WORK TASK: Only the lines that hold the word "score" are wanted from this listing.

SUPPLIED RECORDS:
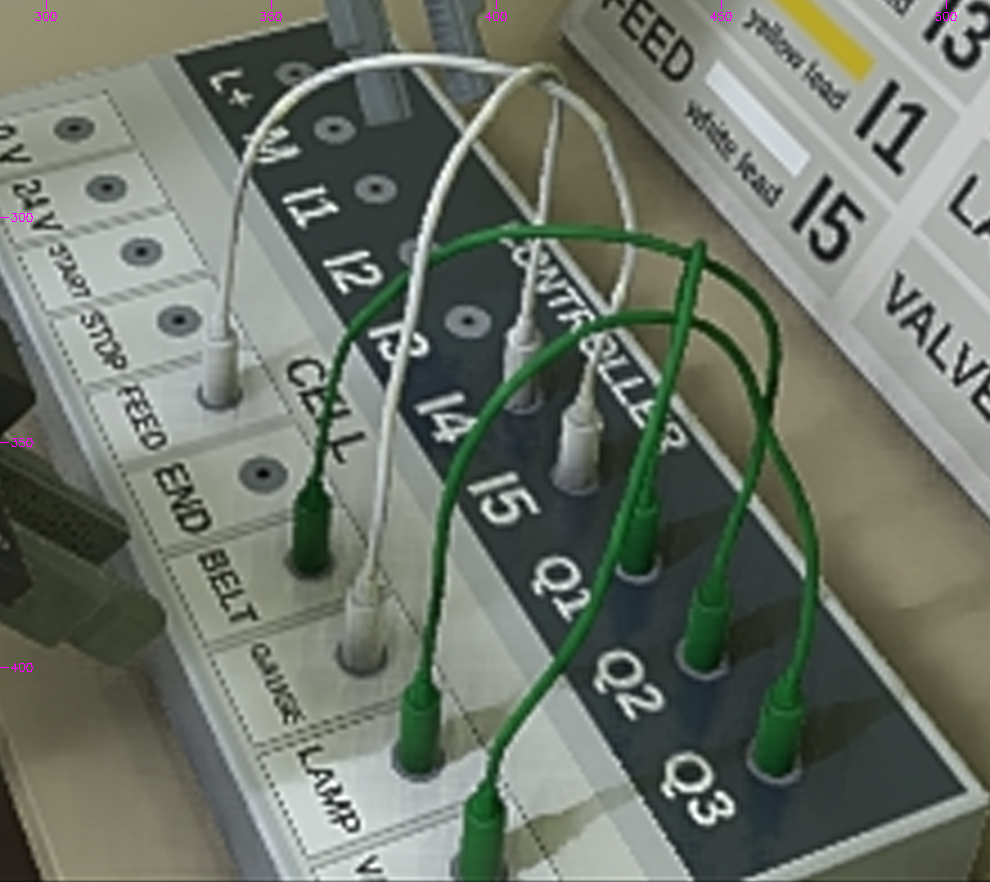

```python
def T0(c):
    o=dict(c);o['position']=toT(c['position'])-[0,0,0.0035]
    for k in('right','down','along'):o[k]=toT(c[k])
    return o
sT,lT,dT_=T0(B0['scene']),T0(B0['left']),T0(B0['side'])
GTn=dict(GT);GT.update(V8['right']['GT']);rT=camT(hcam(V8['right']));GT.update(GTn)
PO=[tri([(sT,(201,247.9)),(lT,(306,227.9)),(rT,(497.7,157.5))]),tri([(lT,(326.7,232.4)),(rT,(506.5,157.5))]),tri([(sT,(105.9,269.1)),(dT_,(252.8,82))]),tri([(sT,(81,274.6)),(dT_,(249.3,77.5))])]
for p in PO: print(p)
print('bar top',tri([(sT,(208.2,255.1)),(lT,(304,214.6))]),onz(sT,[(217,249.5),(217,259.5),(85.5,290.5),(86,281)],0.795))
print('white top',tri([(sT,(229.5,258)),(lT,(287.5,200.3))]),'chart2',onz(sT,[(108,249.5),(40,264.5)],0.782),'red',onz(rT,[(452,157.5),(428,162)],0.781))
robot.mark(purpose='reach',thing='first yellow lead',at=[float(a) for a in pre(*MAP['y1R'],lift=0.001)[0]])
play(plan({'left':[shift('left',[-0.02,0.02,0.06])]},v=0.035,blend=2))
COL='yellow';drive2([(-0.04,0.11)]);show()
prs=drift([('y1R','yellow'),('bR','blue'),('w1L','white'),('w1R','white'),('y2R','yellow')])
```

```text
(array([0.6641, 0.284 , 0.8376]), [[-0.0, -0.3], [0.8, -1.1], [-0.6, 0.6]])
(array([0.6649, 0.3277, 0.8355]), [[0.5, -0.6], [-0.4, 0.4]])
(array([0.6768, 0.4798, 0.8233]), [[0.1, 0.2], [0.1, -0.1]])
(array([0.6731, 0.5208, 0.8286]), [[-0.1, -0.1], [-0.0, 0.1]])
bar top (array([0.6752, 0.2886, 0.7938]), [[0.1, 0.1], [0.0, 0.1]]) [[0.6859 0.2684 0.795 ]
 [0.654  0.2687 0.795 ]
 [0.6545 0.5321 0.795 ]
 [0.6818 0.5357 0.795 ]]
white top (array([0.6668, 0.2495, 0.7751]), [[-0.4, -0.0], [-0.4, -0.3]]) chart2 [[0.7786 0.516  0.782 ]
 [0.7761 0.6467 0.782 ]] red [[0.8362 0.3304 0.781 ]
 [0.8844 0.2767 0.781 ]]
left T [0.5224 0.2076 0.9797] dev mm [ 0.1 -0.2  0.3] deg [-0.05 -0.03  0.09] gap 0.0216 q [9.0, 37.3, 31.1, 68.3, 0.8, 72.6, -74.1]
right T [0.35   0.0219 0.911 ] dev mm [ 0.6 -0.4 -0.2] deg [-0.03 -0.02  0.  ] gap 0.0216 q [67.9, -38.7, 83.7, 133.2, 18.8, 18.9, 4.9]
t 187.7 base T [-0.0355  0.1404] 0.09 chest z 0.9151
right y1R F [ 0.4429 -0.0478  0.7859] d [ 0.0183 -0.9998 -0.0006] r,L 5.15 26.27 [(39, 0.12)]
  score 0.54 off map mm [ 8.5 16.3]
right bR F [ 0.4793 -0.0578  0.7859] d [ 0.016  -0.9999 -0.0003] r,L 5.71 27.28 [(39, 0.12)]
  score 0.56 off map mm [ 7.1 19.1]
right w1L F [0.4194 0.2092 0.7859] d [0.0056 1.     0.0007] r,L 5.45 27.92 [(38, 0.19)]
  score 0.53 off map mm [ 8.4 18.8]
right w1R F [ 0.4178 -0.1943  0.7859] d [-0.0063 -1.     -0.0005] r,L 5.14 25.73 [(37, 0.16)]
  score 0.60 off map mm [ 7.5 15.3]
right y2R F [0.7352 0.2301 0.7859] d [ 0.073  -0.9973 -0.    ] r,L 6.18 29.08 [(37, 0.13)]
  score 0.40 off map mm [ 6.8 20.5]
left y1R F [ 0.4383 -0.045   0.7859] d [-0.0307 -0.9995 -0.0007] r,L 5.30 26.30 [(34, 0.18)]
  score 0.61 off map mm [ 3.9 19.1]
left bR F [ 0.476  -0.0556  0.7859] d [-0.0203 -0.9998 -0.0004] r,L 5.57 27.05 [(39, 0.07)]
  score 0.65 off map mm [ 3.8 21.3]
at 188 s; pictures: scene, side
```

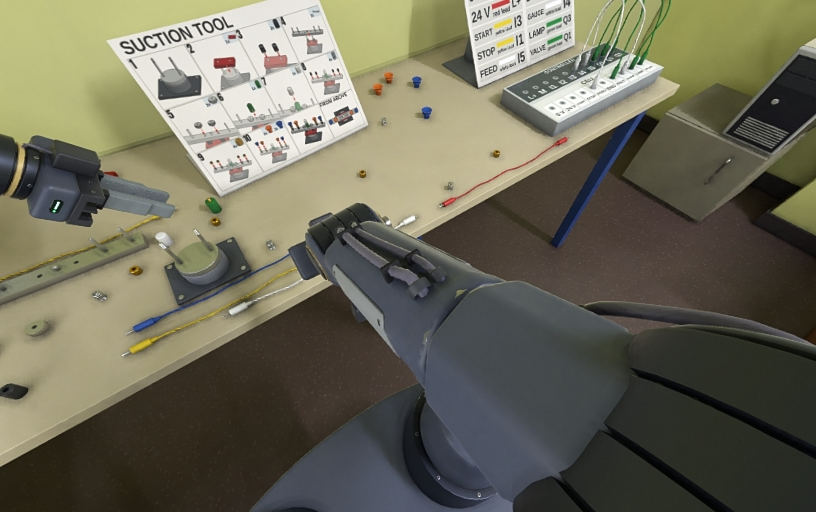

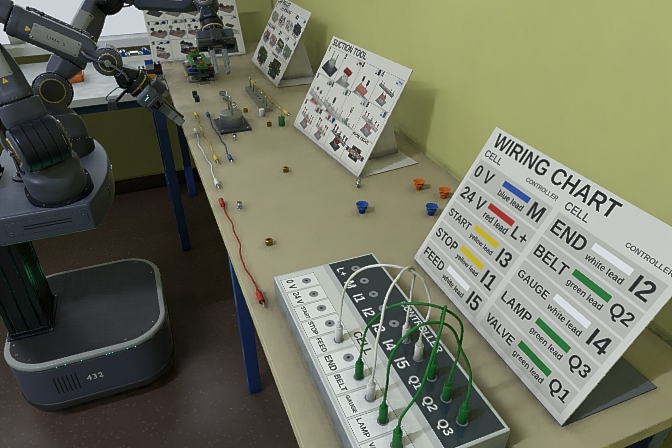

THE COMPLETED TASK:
  score 0.54 off map mm [ 8.5 16.3]
  score 0.56 off map mm [ 7.1 19.1]
  score 0.53 off map mm [ 8.4 18.8]
  score 0.60 off map mm [ 7.5 15.3]
  score 0.40 off map mm [ 6.8 20.5]
  score 0.61 off map mm [ 3.9 19.1]
  score 0.65 off map mm [ 3.8 21.3]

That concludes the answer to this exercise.